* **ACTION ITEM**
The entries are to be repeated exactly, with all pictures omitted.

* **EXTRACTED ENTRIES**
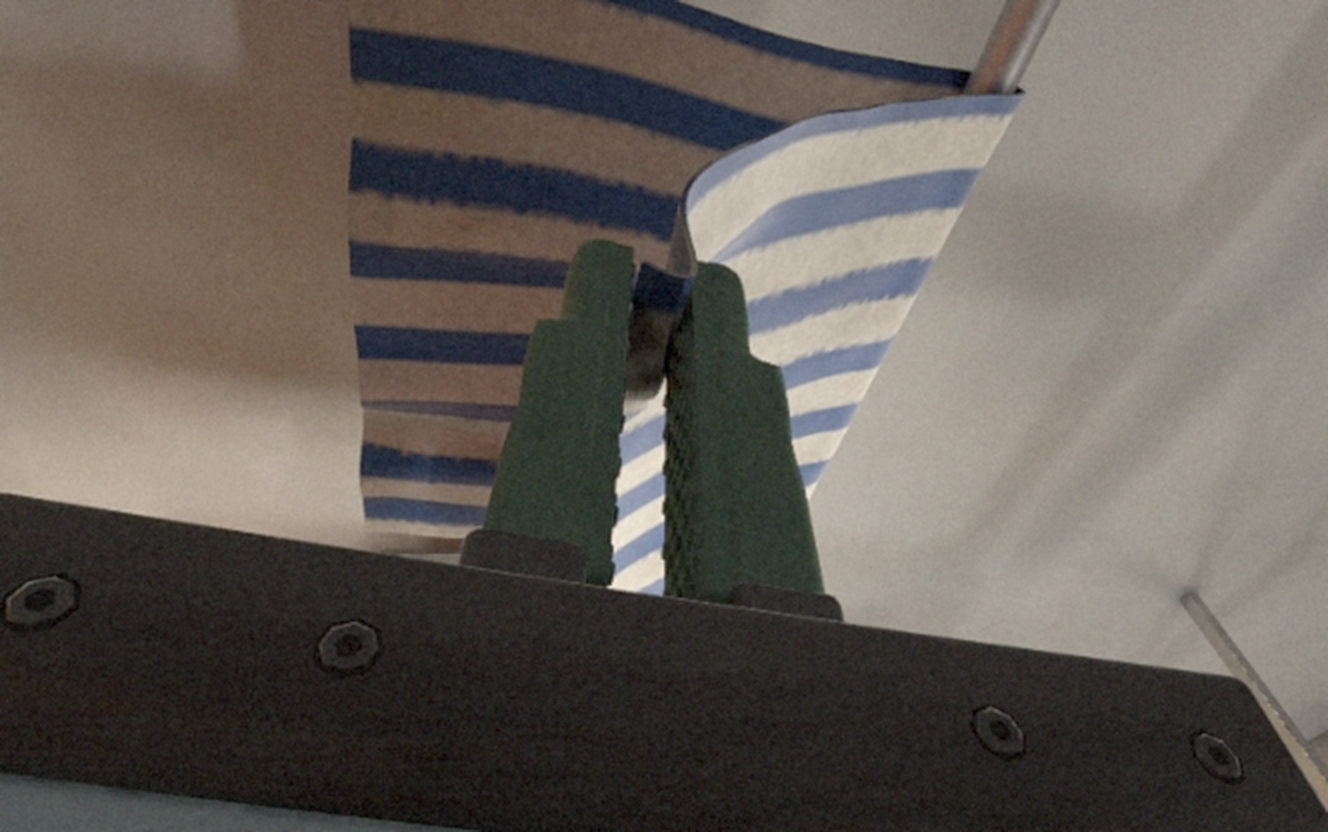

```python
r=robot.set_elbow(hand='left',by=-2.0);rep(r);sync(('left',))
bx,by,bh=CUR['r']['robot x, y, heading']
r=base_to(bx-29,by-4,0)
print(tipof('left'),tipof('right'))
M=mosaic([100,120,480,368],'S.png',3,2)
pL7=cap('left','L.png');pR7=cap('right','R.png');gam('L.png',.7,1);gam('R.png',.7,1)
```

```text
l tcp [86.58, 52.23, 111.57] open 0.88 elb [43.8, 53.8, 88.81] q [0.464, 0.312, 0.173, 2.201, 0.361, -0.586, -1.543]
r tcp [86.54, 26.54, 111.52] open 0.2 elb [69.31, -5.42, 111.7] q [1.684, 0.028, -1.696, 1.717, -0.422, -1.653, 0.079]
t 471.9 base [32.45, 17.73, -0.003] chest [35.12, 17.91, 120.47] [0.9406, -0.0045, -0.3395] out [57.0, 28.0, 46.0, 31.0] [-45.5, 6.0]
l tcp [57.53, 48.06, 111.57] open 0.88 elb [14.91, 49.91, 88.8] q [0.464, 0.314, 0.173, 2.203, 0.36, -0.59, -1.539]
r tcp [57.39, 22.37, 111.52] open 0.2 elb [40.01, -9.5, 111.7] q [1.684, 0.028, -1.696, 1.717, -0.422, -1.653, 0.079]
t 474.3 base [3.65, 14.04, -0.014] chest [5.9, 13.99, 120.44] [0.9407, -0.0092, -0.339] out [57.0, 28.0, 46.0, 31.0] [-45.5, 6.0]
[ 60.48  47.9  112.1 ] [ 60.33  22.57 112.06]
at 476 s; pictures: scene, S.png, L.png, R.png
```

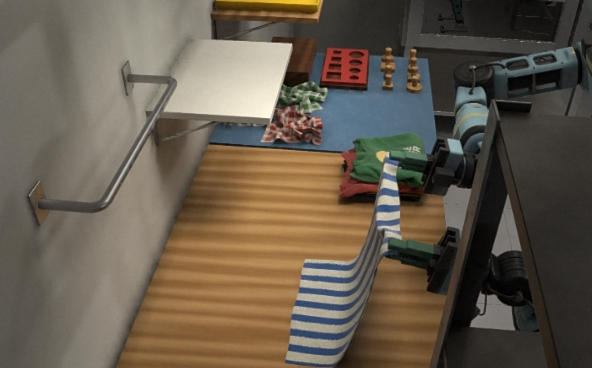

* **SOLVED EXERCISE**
```python
r=robot.set_elbow(hand='left',by=-2.0);rep(r);sync(('left',))
bx,by,bh=CUR['r']['robot x, y, heading']
r=base_to(bx-29,by-4,0)
print(tipof('left'),tipof('right'))
M=mosaic([100,120,480,368],'S.png',3,2)
pL7=cap('left','L.png');pR7=cap('right','R.png');gam('L.png',.7,1);gam('R.png',.7,1)
```

```text
l tcp [86.58, 52.23, 111.57] open 0.88 elb [43.8, 53.8, 88.81] q [0.464, 0.312, 0.173, 2.201, 0.361, -0.586, -1.543]
r tcp [86.54, 26.54, 111.52] open 0.2 elb [69.31, -5.42, 111.7] q [1.684, 0.028, -1.696, 1.717, -0.422, -1.653, 0.079]
t 471.9 base [32.45, 17.73, -0.003] chest [35.12, 17.91, 120.47] [0.9406, -0.0045, -0.3395] out [57.0, 28.0, 46.0, 31.0] [-45.5, 6.0]
l tcp [57.53, 48.06, 111.57] open 0.88 elb [14.91, 49.91, 88.8] q [0.464, 0.314, 0.173, 2.203, 0.36, -0.59, -1.539]
r tcp [57.39, 22.37, 111.52] open 0.2 elb [40.01, -9.5, 111.7] q [1.684, 0.028, -1.696, 1.717, -0.422, -1.653, 0.079]
t 474.3 base [3.65, 14.04, -0.014] chest [5.9, 13.99, 120.44] [0.9407, -0.0092, -0.339] out [57.0, 28.0, 46.0, 31.0] [-45.5, 6.0]
[ 60.48  47.9  112.1 ] [ 60.33  22.57 112.06]
at 476 s; pictures: scene, S.png, L.png, R.png
```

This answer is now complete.